During the term of this agreement, a bargaining unit member may be temporarily assigned to provide services outside the employee’s normal job description if work within the employee’s job description is reduced or unavailable, provided:

  • Duties, that are not reasonably related to employees’ jobs, shall be assigned on a voluntary basis.
  • An employee may only be assigned to perform work for which the employee is appropriately trained, licensed (if applicable) and prepared to perform.
  • The assignment shall not, without the employee’s agreement, exceed the hours normally assigned to such employee.
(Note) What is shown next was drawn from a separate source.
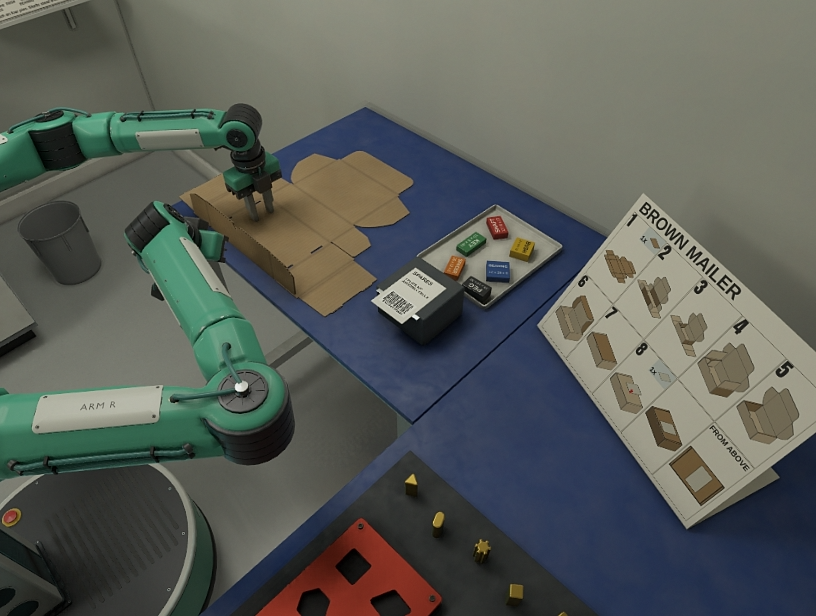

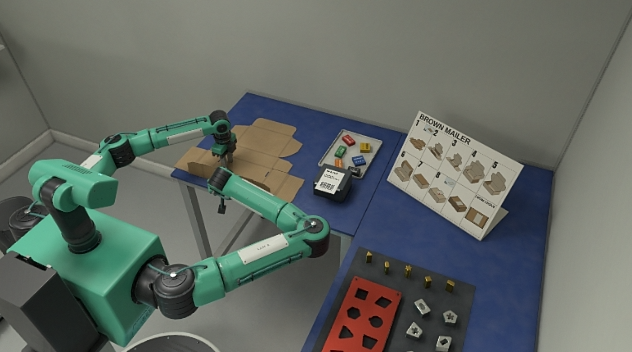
The employee shall receive the contractual rate of pay for any additional hours and applicable overtime pay.
  • The employee’s temporary assignment may not result in displacing any other bargaining unit member.
  • An employee shall not without appropriate compensation be assigned job duties associated with job classifications with a higher rate of pay than the employee’s rate of pay.
  • An employee shall not suffer a decrease in pay if assigned job duties associated with job classifications with a lower rate of pay than the employee’s rate of pay.
  • The employee retains the right to return to the employee’s original assignment upon resumption of normal school operations.
  • The employee is afforded reasonable flexibility in scheduling and performing their work.
  • Any home visits or visits made to care centers by unit members shall be on a voluntary basis and consistent with public health guidelines and the terms of this agreement.
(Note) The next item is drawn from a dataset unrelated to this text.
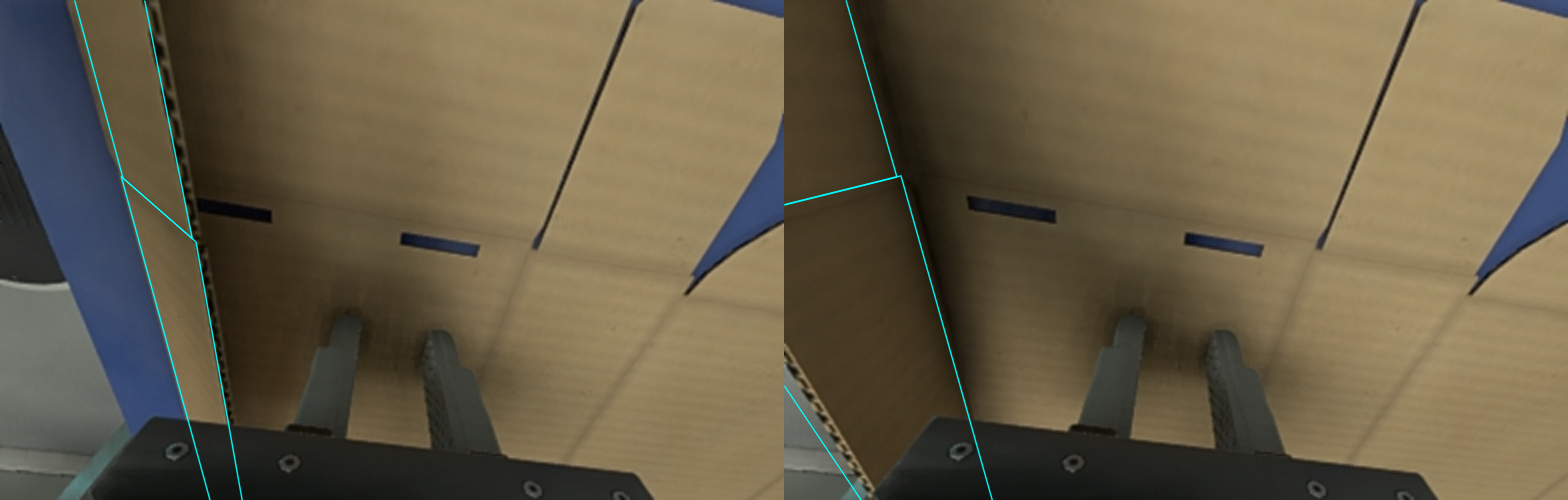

District Administration, in collaboration with the Association, will create and implement a pickup and/or delivery system for the distribution of school supplies, curricular materials, and the necessary technology, to include mailing if necessary. The system will be communicated to all itinerant/building staff and students/families. All extra time provisions outlined in the collective bargaining agreement will continued to be followed.

COVID-19 mitigation

As schools reopen for in-person instruction, required compliance with health and safety protocols and ongoing mitigation efforts remain paramount. Rudimentary staff training is insufficient. Schools need employees to perform the tasks necessary to keep schools safe and keep them open.

Consider:

Adding and training staff to ensure implementation of COVID-19 mitigation strategies for:

  • Cleaning and disinfecting buildings during and beyond the school day.
  • COVID-19 testing and contact tracing of students, staff, and anyone who enters a school building or worksite.
  • Improving ventilation, including monitoring and maintaining HVAC systems where they exist.
  • Maintaining handwashing stations and replenishing soap, hand sanitizer, and other supplies.
  • Staffing COVID-19 isolation rooms.
  • Coordination with community partners to ensure that there is adequate and appropriate PPE for all staff members and students.

Job and wage protections

The pandemic has highlighted the critical role public schools play in our society. This role cannot be performed if education jobs are cut.  

Consider:

  • Maintaining contractually assigned hours.
  • Recalling laid-off employees and restoring reduced hours before soliciting non-employee volunteers.
  • Maintaining full pay and benefits for ESPs if their regular work is unavailable by training them to assist with other duties.
  • Compensating employees for performing higher paying work and providing additional student supports beyond the normal workday.
  • Restricting the use of contracted services.
  • Reimbursing employees for expenses arising from new and different assignments.
  • Providing paid leave, separate from sick leave, if an employee needs to be quarantined or an employee or member of their family contracts COVID or is sick from a vaccination.

Sample Contract Language

In addition to their regular rate of pay, in lieu of the requirement of documenting, submitting, and getting approval for the mileage for each trip
made, bargaining unit members will be paid a [$] stipend for any day(s) day they use their personal vehicles to make wellness checks.